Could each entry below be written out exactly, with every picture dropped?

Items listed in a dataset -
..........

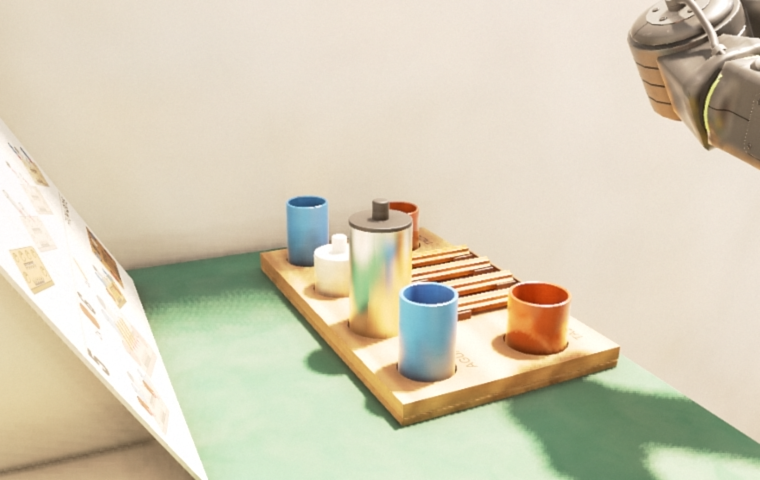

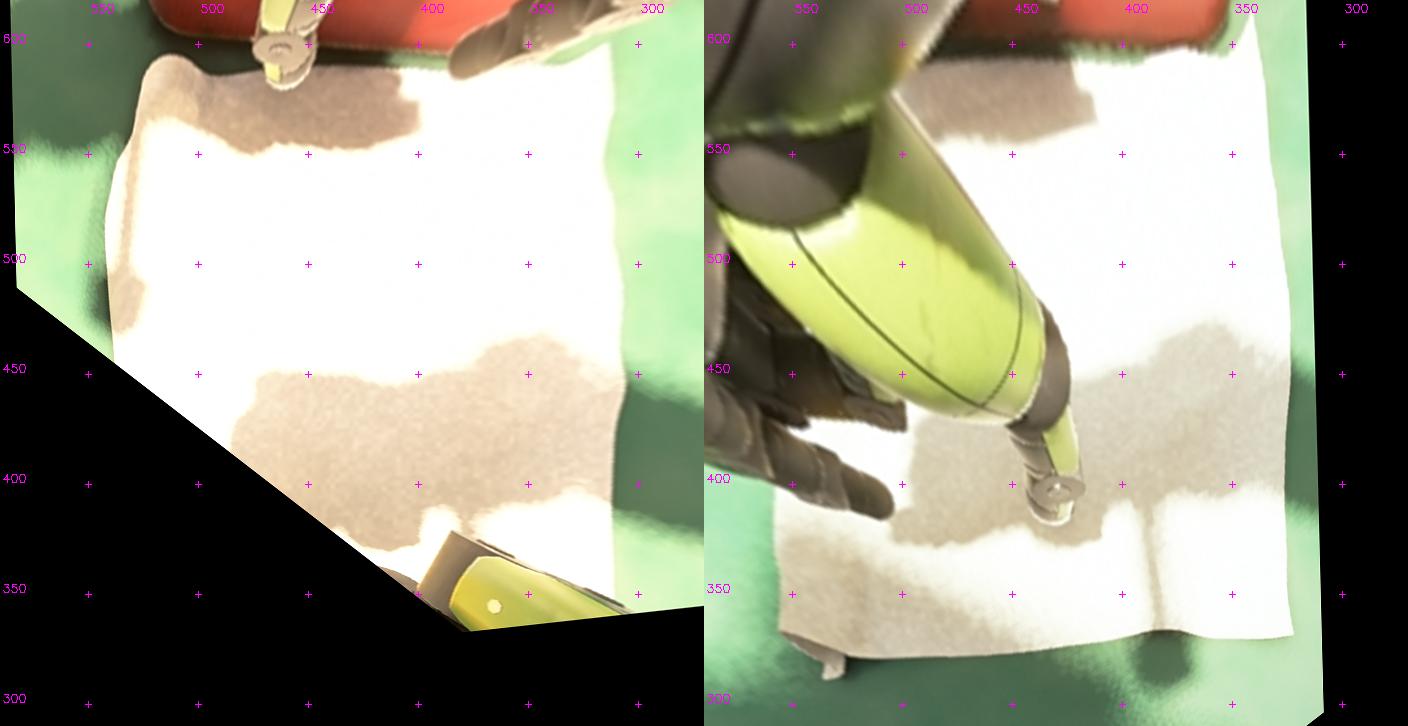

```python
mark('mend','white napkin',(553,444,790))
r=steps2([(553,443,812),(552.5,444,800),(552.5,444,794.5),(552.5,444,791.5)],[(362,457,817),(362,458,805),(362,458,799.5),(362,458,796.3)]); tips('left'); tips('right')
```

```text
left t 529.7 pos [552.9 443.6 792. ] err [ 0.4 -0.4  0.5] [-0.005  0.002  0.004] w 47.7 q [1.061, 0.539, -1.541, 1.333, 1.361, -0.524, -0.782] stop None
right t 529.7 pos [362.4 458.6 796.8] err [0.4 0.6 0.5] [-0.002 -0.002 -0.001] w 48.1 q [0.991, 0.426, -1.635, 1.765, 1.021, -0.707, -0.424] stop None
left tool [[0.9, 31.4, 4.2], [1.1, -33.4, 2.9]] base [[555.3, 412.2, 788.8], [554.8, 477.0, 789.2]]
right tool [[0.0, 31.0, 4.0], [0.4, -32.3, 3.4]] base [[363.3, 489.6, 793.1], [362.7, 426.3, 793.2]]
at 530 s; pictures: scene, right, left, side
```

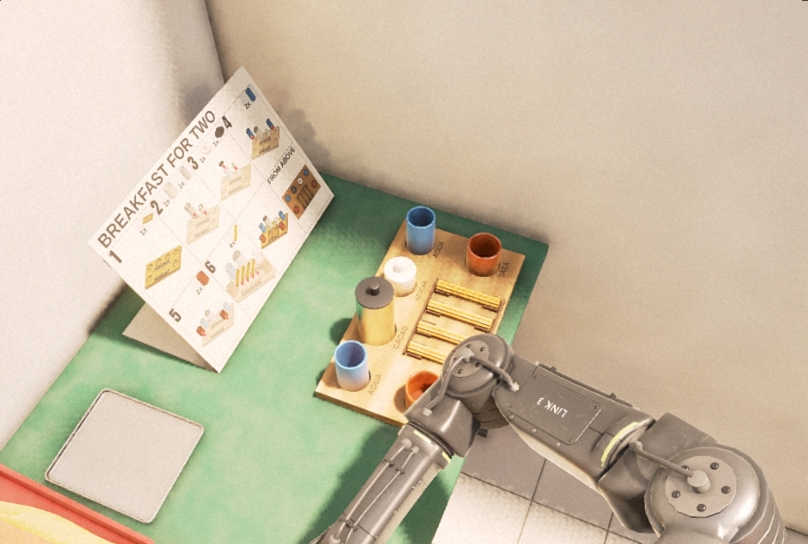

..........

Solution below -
```python
mark('mend','white napkin',(553,444,790))
r=steps2([(553,443,812),(552.5,444,800),(552.5,444,794.5),(552.5,444,791.5)],[(362,457,817),(362,458,805),(362,458,799.5),(362,458,796.3)]); tips('left'); tips('right')
```

```text
left t 529.7 pos [552.9 443.6 792. ] err [ 0.4 -0.4  0.5] [-0.005  0.002  0.004] w 47.7 q [1.061, 0.539, -1.541, 1.333, 1.361, -0.524, -0.782] stop None
right t 529.7 pos [362.4 458.6 796.8] err [0.4 0.6 0.5] [-0.002 -0.002 -0.001] w 48.1 q [0.991, 0.426, -1.635, 1.765, 1.021, -0.707, -0.424] stop None
left tool [[0.9, 31.4, 4.2], [1.1, -33.4, 2.9]] base [[555.3, 412.2, 788.8], [554.8, 477.0, 789.2]]
right tool [[0.0, 31.0, 4.0], [0.4, -32.3, 3.4]] base [[363.3, 489.6, 793.1], [362.7, 426.3, 793.2]]
at 530 s; pictures: scene, right, left, side
```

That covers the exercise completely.